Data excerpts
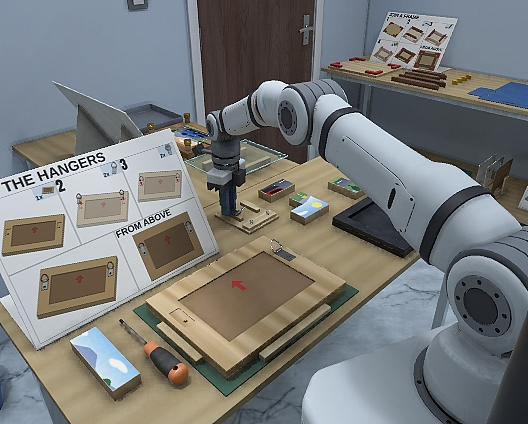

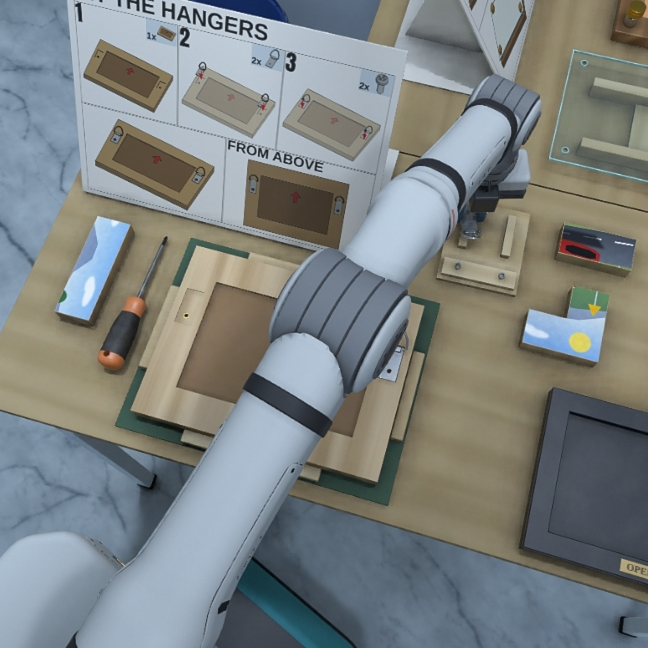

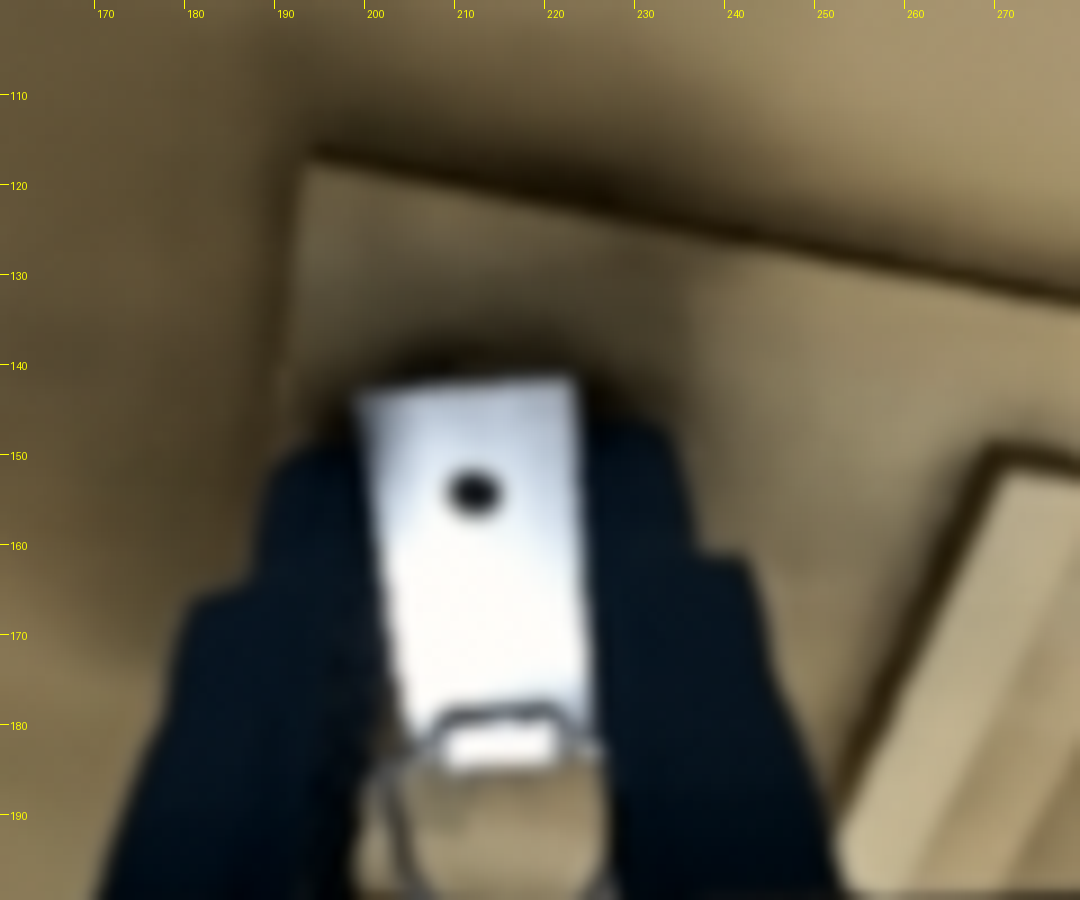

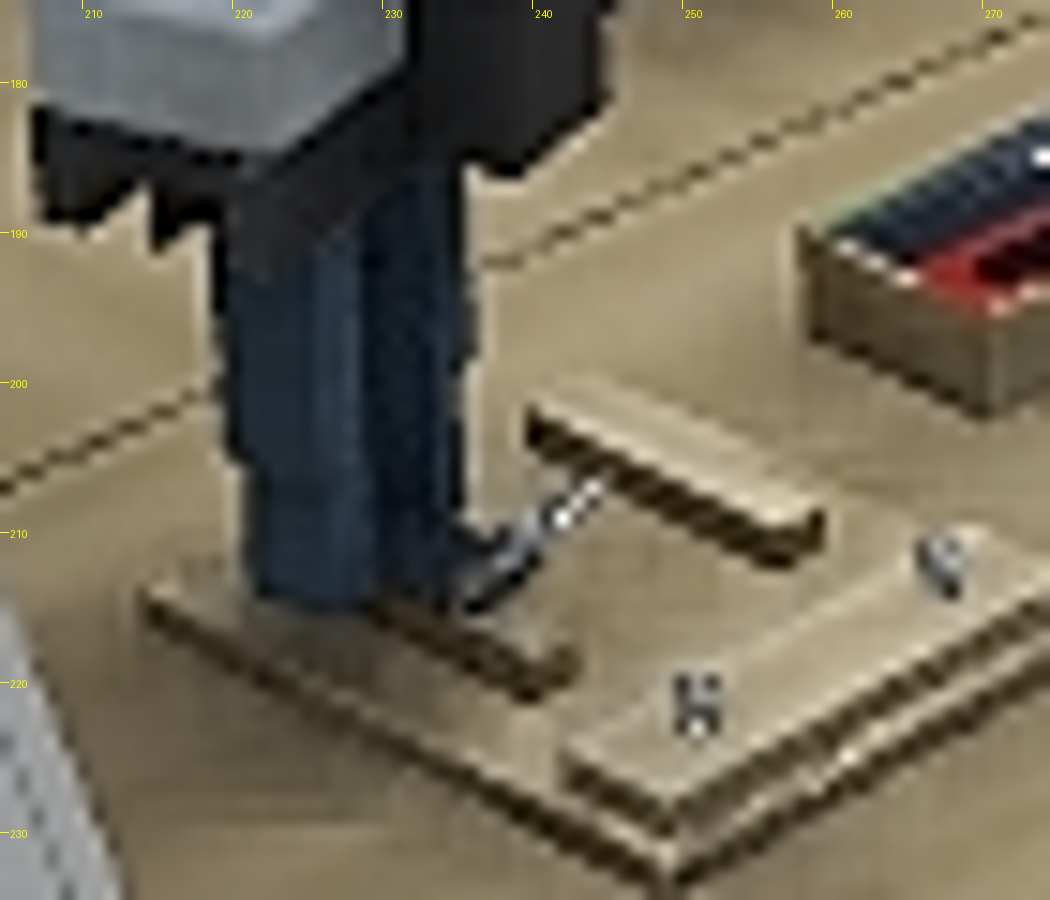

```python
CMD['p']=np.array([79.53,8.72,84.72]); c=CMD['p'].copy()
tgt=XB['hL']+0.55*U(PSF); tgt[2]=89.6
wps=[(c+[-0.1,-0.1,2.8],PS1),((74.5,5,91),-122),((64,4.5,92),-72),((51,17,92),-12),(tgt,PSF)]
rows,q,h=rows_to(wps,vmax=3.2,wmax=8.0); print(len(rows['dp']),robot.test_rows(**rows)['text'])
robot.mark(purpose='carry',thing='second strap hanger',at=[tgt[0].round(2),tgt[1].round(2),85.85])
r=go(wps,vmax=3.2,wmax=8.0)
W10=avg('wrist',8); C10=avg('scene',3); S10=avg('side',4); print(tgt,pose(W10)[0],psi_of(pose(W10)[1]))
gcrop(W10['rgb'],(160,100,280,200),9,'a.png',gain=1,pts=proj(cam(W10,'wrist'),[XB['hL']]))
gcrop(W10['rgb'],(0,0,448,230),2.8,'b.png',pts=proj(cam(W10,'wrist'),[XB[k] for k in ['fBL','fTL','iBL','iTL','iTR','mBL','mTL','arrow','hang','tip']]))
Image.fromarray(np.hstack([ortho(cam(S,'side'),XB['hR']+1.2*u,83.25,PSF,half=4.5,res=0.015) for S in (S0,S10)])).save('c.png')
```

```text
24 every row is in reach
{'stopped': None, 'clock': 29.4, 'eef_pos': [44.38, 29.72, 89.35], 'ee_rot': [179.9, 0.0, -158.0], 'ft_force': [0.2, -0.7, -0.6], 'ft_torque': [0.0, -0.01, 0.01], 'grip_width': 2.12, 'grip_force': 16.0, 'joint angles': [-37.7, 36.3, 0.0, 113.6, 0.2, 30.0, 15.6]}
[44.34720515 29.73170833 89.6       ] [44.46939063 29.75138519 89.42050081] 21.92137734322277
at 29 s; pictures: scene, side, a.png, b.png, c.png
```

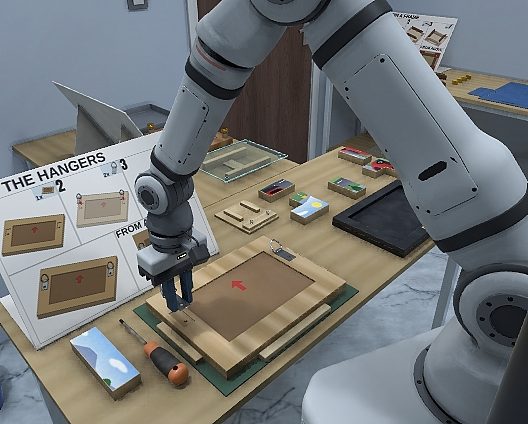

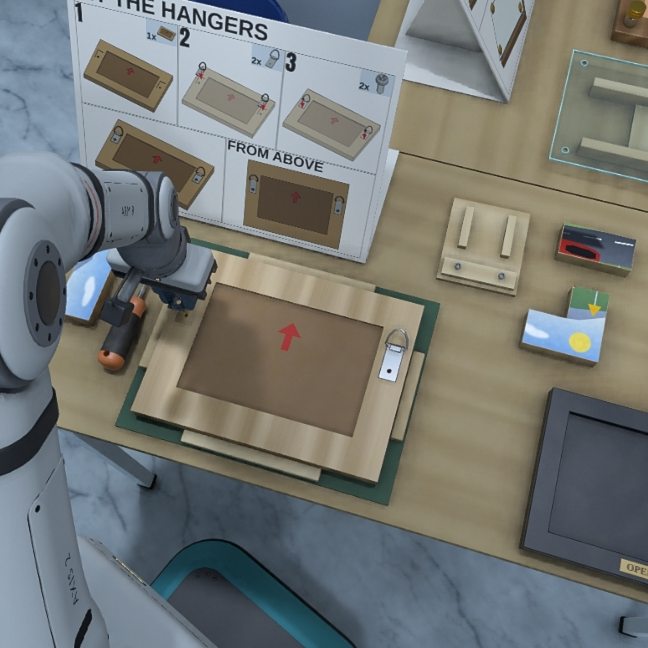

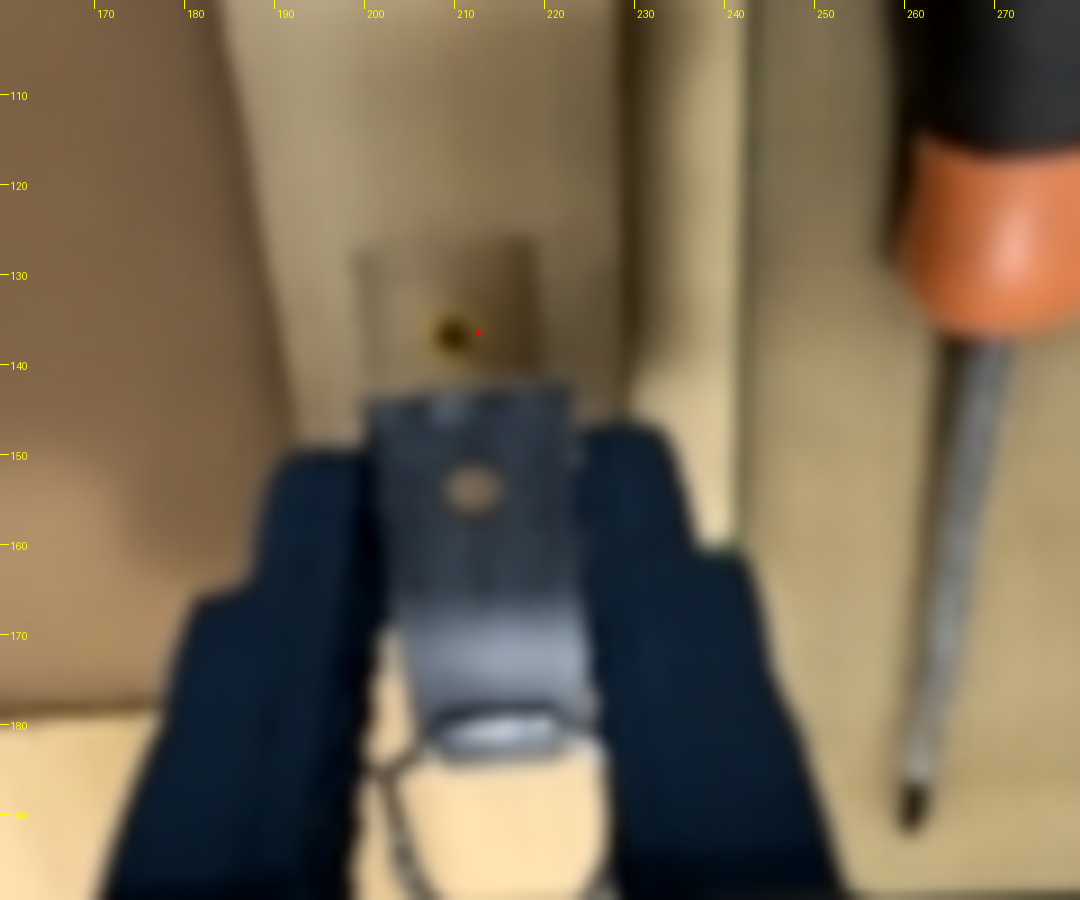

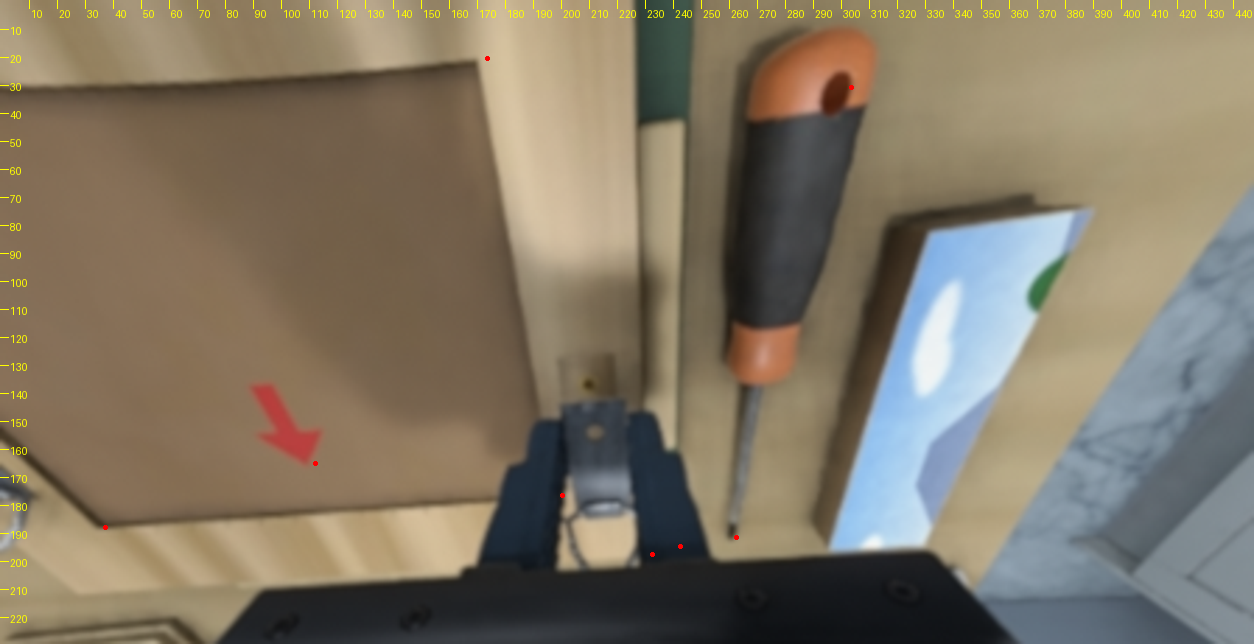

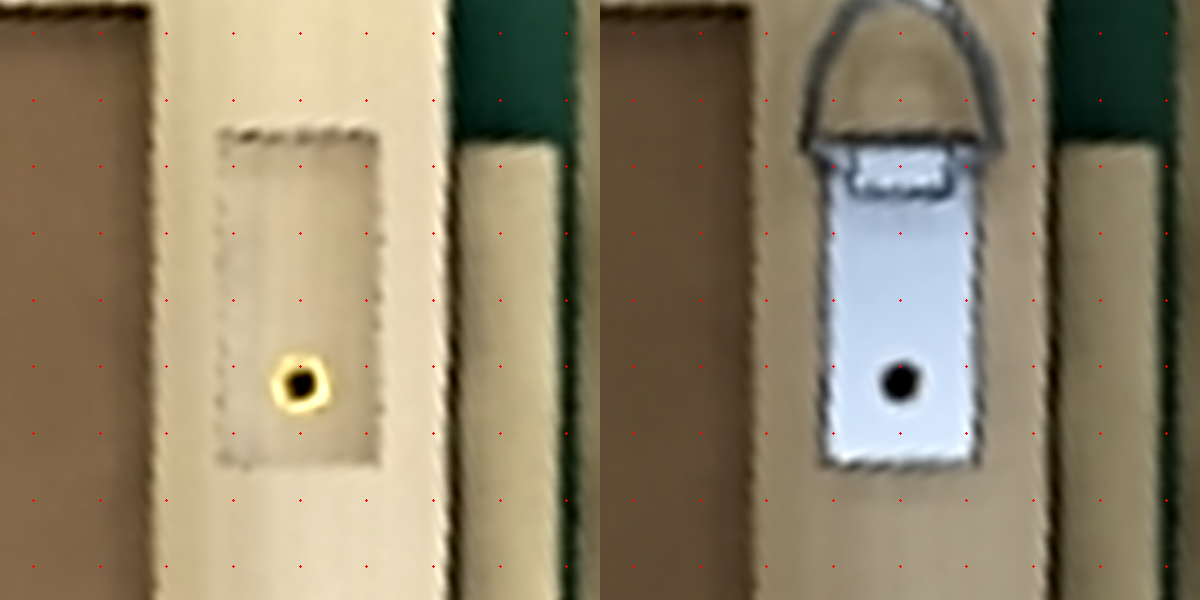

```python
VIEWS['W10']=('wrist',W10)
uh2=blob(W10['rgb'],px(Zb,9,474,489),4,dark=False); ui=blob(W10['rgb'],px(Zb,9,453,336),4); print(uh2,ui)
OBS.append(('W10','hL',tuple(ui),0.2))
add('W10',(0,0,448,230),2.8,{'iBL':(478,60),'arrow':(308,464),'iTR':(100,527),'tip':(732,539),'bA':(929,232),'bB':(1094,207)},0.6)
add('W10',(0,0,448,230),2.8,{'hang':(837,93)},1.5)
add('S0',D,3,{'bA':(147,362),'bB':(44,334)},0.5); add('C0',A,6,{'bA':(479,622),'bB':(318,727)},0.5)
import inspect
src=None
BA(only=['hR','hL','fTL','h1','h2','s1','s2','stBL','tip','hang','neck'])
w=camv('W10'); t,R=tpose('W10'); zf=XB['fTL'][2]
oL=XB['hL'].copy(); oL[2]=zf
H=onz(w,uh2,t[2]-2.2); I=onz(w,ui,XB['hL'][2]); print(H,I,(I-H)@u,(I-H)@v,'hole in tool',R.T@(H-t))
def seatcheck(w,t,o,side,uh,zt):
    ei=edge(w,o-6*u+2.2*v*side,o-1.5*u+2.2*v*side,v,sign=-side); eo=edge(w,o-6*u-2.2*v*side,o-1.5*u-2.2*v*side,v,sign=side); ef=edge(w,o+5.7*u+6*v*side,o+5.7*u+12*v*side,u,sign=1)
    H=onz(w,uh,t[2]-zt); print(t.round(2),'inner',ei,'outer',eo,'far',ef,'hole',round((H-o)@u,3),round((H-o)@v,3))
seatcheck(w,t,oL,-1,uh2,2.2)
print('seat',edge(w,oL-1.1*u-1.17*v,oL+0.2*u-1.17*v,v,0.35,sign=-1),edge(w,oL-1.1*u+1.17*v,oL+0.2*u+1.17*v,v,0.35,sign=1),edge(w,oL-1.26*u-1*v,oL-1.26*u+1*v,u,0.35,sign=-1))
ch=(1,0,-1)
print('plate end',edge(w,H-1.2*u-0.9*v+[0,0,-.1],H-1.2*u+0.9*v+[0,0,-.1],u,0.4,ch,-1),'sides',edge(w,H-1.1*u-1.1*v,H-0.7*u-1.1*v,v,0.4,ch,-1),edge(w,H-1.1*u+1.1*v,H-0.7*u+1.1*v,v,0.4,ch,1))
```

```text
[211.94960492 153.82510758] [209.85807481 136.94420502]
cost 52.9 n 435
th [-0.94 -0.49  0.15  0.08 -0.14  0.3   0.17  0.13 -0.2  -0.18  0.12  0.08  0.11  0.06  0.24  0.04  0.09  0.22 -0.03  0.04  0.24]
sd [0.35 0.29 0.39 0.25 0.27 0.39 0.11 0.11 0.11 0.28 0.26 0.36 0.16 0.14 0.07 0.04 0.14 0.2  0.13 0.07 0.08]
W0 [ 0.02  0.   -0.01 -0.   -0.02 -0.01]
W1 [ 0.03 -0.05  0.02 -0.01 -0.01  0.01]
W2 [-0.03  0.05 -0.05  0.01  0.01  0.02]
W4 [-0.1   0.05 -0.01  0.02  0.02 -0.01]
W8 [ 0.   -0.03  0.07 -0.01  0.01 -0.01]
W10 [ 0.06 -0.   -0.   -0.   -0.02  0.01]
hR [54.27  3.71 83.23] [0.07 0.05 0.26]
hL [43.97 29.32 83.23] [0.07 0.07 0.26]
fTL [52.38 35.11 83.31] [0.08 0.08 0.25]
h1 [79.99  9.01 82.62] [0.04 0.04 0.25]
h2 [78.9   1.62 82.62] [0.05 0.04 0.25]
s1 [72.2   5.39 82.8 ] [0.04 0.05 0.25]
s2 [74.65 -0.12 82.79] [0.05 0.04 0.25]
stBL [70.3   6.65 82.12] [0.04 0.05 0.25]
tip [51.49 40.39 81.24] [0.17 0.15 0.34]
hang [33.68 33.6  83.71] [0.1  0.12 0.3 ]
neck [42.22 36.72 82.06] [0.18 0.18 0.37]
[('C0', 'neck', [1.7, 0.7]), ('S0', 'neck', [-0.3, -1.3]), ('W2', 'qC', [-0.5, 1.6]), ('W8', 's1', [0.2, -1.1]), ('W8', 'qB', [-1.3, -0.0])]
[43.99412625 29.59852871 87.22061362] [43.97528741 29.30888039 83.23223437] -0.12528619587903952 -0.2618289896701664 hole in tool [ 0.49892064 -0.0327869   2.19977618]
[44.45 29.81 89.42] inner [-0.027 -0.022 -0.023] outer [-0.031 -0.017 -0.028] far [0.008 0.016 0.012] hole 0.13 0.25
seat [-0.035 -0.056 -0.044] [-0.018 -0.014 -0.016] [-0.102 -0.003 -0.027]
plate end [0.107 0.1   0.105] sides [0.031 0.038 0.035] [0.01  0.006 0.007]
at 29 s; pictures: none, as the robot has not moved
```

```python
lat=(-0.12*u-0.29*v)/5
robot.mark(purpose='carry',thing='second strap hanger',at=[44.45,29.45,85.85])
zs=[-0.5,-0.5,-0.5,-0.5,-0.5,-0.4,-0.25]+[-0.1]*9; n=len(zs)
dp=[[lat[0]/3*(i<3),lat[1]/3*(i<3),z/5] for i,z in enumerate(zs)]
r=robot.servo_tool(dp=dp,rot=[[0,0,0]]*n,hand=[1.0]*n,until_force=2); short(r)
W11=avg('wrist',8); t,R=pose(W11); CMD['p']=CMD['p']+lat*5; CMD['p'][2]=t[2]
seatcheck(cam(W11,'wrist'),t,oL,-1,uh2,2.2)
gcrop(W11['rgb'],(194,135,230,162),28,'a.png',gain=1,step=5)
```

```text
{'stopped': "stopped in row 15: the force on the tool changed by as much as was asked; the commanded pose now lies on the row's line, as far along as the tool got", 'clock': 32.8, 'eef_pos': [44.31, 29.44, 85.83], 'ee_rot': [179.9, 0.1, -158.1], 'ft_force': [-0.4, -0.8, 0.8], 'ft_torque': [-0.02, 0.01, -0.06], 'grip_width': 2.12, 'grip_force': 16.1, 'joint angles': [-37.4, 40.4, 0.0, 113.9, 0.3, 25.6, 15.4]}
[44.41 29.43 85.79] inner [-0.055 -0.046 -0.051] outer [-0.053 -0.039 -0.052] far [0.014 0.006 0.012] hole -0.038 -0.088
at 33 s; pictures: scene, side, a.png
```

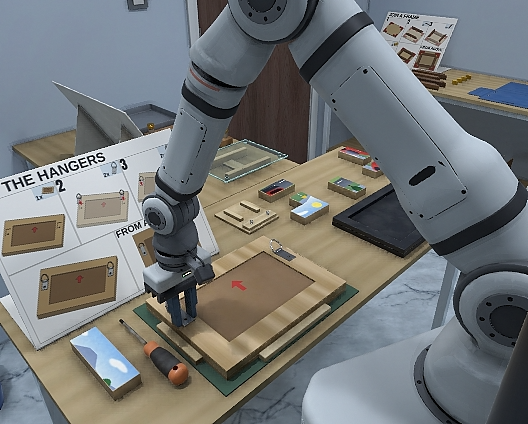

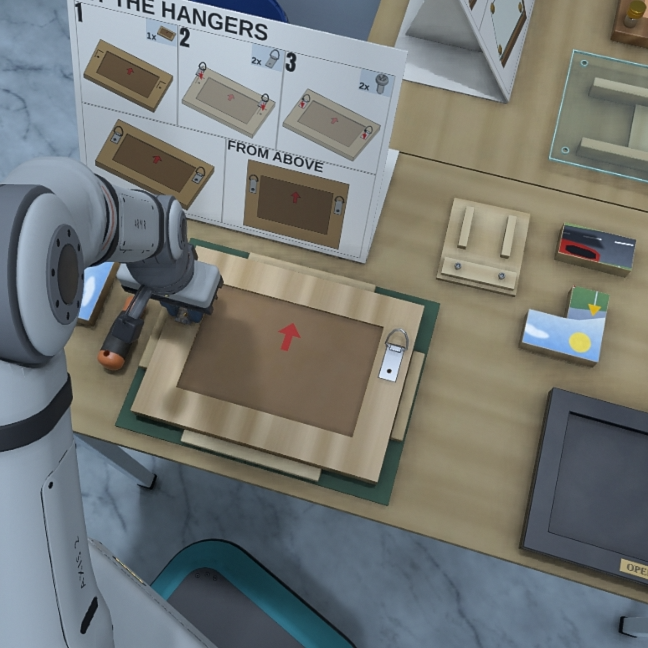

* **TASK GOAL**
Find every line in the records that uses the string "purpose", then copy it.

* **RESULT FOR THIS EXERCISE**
robot.mark(purpose='carry',thing='second strap hanger',at=[tgt[0].round(2),tgt[1].round(2),85.85])
robot.mark(purpose='carry',thing='second strap hanger',at=[44.45,29.45,85.85])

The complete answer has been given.